The 2020 BET Awards, virtually hosted by Amanda Seales, aired Sunday night on CBS while honorees performed strictly from home for the first time.
The ceremony began with gospel sensation Keedron Bryant singing his riveting viral hit song, “I Just Wanna Live.” It segued into a dominant performance by legendary hip hop group Public Enemy of their 1989 classic “Fight the Power” featuring Nas, Black Thought, YG, and Questlove.
In celebration of BET’s 40th anniversary, the evening was not only a powerful display of Black excellence, culture, art, and awareness through music and entertainment — it simultaneously addressed the nation’s unrest and current Black Lives Matter protests over racial inequality with this year’s theme: “Our Culture Can’t Be Canceled.”
Former First Lady Michelle Obama virtually appeared to present Beyoncé with the Humanitarian Award for her BeyGood initiative and other philanthropic efforts.

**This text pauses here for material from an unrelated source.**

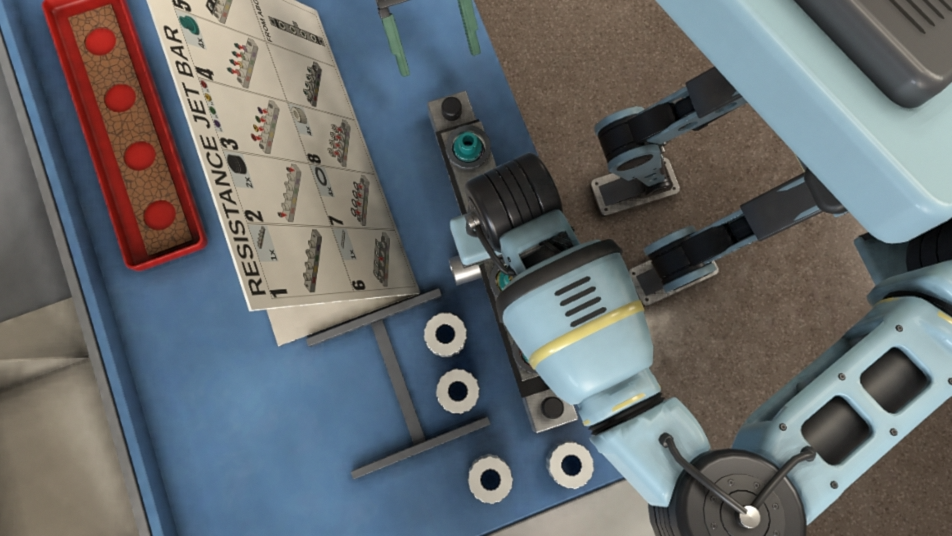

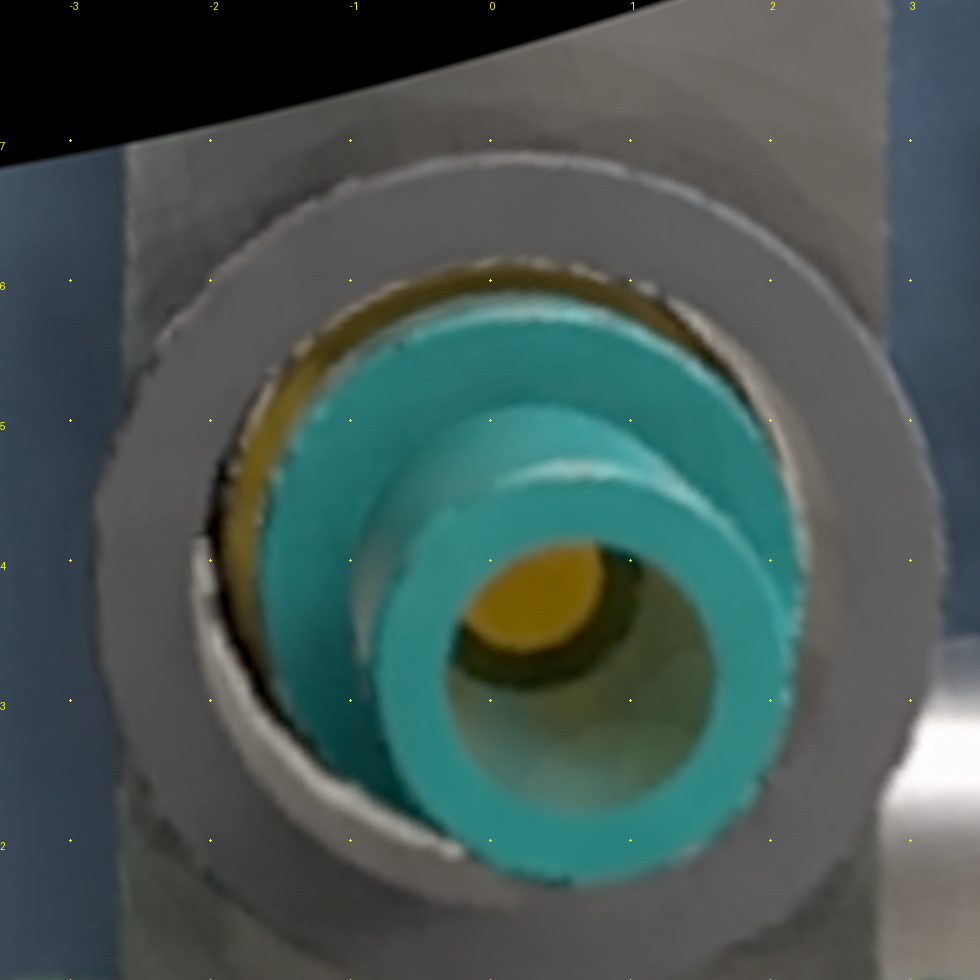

“I want to dedicate this award to all of my brothers out there, all of my sisters out there inspiring me, marching and fighting for change. Your voices are being heard, and you’re proving to our ancestors that their struggles were not in vain,” Beyoncé said during her acceptance speech.
“Now we have one more thing we need to do to walk in our true power, and that is to vote. I’m encouraging you to continue to take action, continue to change and dismantle a racist and unequal system,” she added. “We have to continue to do this together.”
Beyoncé and her daughter Blue Ivy Carter won the BET Her Award for “Brown Skin Girl,” a track from The Lion King: The Gift soundtrack featuring WizKid and Saint Jhn.
Roddy Ricch performed two chart-topping singles, “High Fashion” and “The Box” from his album Please Don’t Blame Me For Being Antisocial, which won Album of the Year.
Megan Thee Stallion took home Best Female Hip Hop Artist and Viewers Choice Awards for “Hot Girl Summer” featuring Nicki Minaj. Megan performed with her gang of “hotties” in the desert for a medley of her new song “Girls in the Hood” and the Beyoncé-assisted “Savage” remix.
DaBaby performed the Black Lives Matter remix to his song “Rockstar” while a police officer knelt on his neck, referencing the death of George Floyd. He also won Best Male Hip Hop artist. DJ Khaled accepted the award for the Music Video of the Year on behalf of the late Nipsey Hussle.
Oscar-winner Jennifer Hudson took us to church when she sang Aretha Franklin‘s 1972 single, “Young, Gifted and Black.” Hudson’s performance was followed by the trailer of her upcoming role in Aretha’s biopic Respect.
Other tributes came from Wayne Brady, who honored Lil Richard, and Lil Wayne, who commemorated Kobe Bryant with a song named after the late NBA legend. Shaquille O’Neal — going by his stage name DJ Diesel — paid homage to late St. Louis rapper Huey by playing his hit single “Pop Lock and Drop It.” Huey was fatally shot and killed in a double shooting last Friday, June 26.
Memorable performances also included Chloe x Halle, Masego and D Smoke‘s beautiful medley of “Let Go” — featuring SiR — and “Black Habits,” Usher, Summer Walker, Anderson .Paak, Alicia Keys, along with uplifting displays from Jonathan McReynolds and country singer Kane Brown.
Additionally, the show featured appearances from Viola Davis, Michael B. Jordan, Samuel L. Jackson, Billy Porter, Whoopi Goldberg, and Lizzo — the latter of whom won Best R&B/Pop artist.